WPA Play of the Game: Sergio Alcantara batted with a runner on first and one out in the second inning, the Cubs already up one. He homered and the rout was on. (.162)

*Pirates Play of the Game: With the Cubs already up one, Michael Chavis led off the bottom of the first with a single off of Steele. (.038)

Poll

Who was the Cubs Player of the Game?

This poll is closed

  • 23%
    Rafael Ortega
    (18 votes)
  • 7%
    Sergio Alcantara
    (6 votes)
  • 67%
    Justin Steele
    (51 votes)
  • 1%
    Other
    (1 vote)
76 votes total Vote Now

Rizzo Award Cumulative Standings: (Top 5/Bottom 5)

  • Frank Schwindel +32 (-1)
  • Kris Bryant/*Patrick Wisdom +26
  • Craig Kimbrel +20
  • Rafael Ortega +19 (+3)
  • Trevor Megill -10
  • Rex Brothers -11.5
  • David Bote -19 (-3)
  • Jake Arrieta -19
  • Zach Davies -25

Up Next: The Cubs head to St. Louis and I head to Myrtle Beach for a vacation. I fully anticipate getting all three of the final H&G pieces for the year done on normal schedule. But if life takes an odd turn, you heard it here first.

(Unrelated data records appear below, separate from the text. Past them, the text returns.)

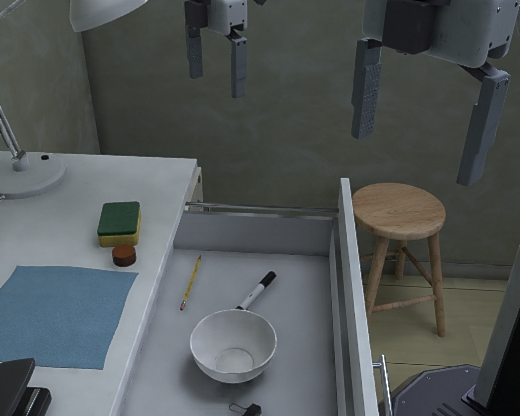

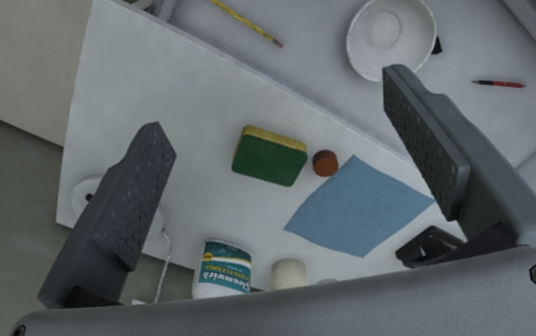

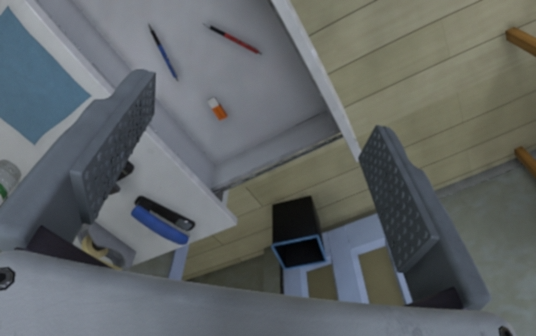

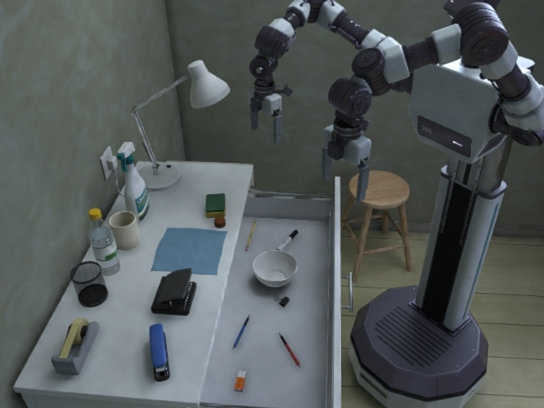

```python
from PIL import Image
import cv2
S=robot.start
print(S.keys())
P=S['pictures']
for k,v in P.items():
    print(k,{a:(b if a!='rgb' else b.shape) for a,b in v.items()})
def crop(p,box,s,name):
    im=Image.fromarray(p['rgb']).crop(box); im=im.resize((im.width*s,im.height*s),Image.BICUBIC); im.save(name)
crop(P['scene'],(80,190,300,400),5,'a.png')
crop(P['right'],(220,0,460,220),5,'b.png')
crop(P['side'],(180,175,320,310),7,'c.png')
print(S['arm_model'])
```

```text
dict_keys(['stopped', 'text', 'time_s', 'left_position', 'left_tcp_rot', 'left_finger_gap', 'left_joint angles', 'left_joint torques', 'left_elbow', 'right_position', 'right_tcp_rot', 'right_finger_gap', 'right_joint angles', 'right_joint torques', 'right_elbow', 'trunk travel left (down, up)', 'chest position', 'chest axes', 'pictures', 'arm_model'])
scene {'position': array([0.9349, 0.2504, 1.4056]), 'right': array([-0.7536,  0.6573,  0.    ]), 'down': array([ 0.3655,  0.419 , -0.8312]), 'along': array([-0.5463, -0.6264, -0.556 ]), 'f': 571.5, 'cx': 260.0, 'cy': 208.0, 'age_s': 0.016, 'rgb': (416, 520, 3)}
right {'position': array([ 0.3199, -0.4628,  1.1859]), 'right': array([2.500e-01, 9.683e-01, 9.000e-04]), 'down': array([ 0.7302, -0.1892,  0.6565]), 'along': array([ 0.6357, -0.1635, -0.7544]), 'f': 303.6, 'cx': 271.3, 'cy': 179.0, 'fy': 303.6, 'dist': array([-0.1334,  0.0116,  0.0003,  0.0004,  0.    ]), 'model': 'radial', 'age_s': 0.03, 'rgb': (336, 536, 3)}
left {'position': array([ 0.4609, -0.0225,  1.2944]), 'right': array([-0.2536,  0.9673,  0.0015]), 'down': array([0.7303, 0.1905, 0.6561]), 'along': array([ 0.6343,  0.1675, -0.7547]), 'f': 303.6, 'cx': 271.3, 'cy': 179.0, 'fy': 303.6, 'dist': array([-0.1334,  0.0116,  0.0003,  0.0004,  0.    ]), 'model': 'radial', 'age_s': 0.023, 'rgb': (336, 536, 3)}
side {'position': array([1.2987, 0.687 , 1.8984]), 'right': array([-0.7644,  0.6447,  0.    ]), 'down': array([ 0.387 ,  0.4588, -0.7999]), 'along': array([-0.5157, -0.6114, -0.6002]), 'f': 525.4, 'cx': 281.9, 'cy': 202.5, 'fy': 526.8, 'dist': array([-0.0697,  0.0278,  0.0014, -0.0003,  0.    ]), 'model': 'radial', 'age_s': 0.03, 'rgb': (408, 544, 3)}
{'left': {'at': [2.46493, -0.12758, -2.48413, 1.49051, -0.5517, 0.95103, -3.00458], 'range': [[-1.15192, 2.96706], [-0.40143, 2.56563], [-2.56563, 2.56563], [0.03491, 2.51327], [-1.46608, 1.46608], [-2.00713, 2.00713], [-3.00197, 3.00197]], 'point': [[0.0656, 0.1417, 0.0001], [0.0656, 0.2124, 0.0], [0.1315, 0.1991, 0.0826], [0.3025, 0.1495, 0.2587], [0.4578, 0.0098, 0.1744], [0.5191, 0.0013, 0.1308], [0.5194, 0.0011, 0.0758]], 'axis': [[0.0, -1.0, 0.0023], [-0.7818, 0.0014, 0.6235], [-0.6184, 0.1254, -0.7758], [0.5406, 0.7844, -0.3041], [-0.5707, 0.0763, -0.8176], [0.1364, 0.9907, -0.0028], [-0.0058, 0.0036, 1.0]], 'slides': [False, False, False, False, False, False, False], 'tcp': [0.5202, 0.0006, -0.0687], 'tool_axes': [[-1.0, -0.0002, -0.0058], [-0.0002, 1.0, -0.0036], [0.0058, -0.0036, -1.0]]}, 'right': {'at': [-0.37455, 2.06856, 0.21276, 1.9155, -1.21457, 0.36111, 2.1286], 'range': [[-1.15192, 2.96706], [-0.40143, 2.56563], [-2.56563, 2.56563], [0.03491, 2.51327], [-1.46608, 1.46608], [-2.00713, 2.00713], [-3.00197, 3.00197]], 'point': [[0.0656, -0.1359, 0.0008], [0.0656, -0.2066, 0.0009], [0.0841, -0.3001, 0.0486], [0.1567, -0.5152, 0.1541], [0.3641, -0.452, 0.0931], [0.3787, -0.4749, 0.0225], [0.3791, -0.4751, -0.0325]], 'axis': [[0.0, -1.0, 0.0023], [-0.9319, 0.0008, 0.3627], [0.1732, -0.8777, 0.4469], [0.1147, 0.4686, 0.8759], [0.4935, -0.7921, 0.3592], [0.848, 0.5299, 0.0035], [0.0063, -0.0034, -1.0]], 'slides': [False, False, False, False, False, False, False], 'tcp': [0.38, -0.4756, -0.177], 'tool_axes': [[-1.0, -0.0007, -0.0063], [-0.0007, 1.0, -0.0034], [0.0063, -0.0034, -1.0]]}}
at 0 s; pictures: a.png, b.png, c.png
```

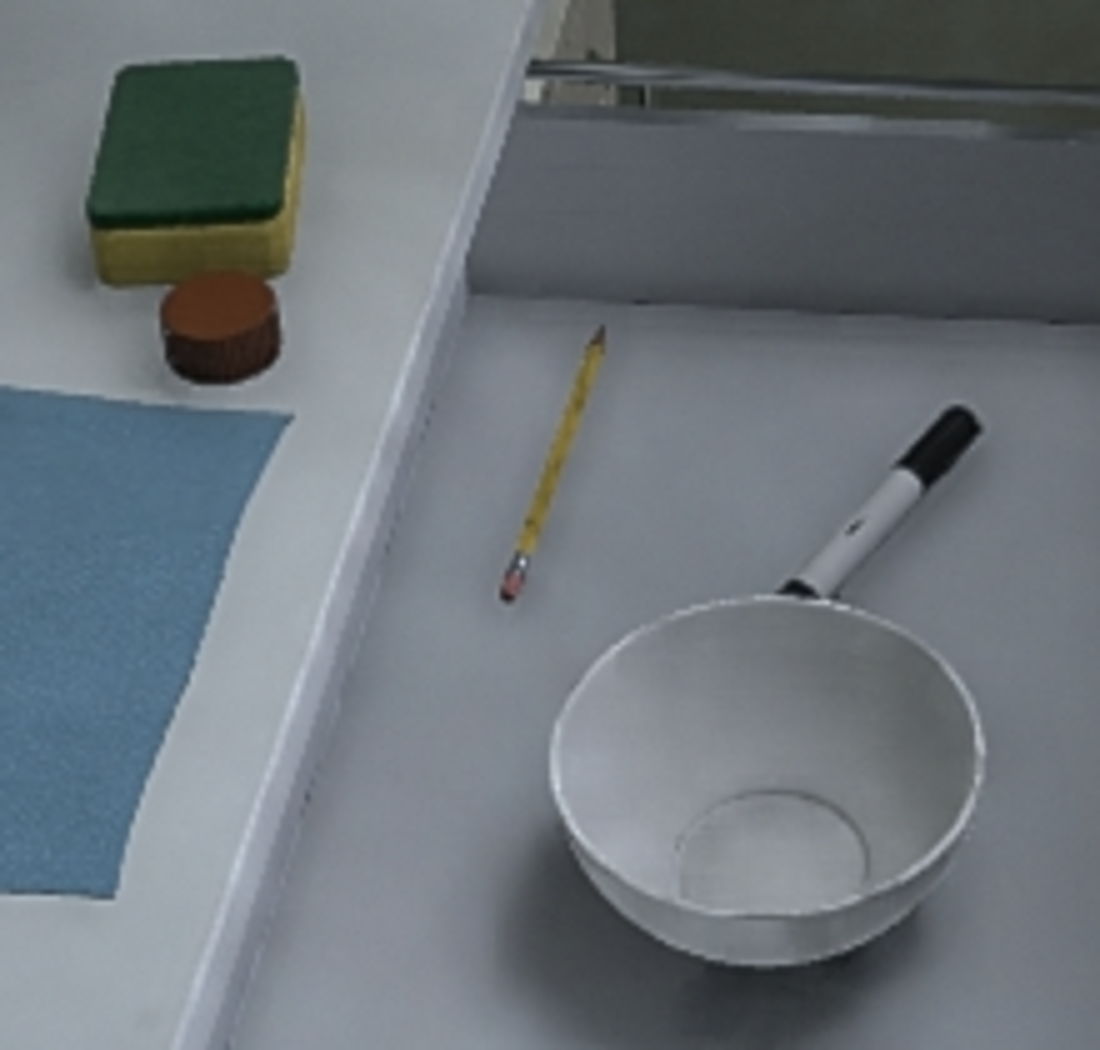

Relatedly, I will not have the customary end-of-the-year look at the final H&G standings right away. It will probably come out somewhere around a week after the end of the season. It will, of course, depend on the happenings with the playoffs and my schedule. But please stay tuned for it. I’ll bring you the full list of all of the players who accumulated H&G points this year. The list is massive (and there is still an outside chance of one or two more). I’ll also list the highest and lowest WPA game scores of the year.

As for the game Friday in St. Louis, as I write, mlb.com still had TBD for the Cubs starting pitcher. CBS Sports seems inclined to believe that Adbert Alzolay will make the start. If that is the case, it’ll be interesting to see if that is Alzolay getting a “start” and being allowed to go several innings into the game if performance allows, or a relief appearance. Perhaps throwing an inning or two. He did work 3⅔ innings the last time out. So he’s still somewhat stretched out. I could make an argument for either. The still red hot Cardinals will start Dakota Hudson (1-0, 4.91). Hudson made 32 starts for the Cardinals in 2019, but is making just his second appearance of 2021 after Tommy John surgery last year.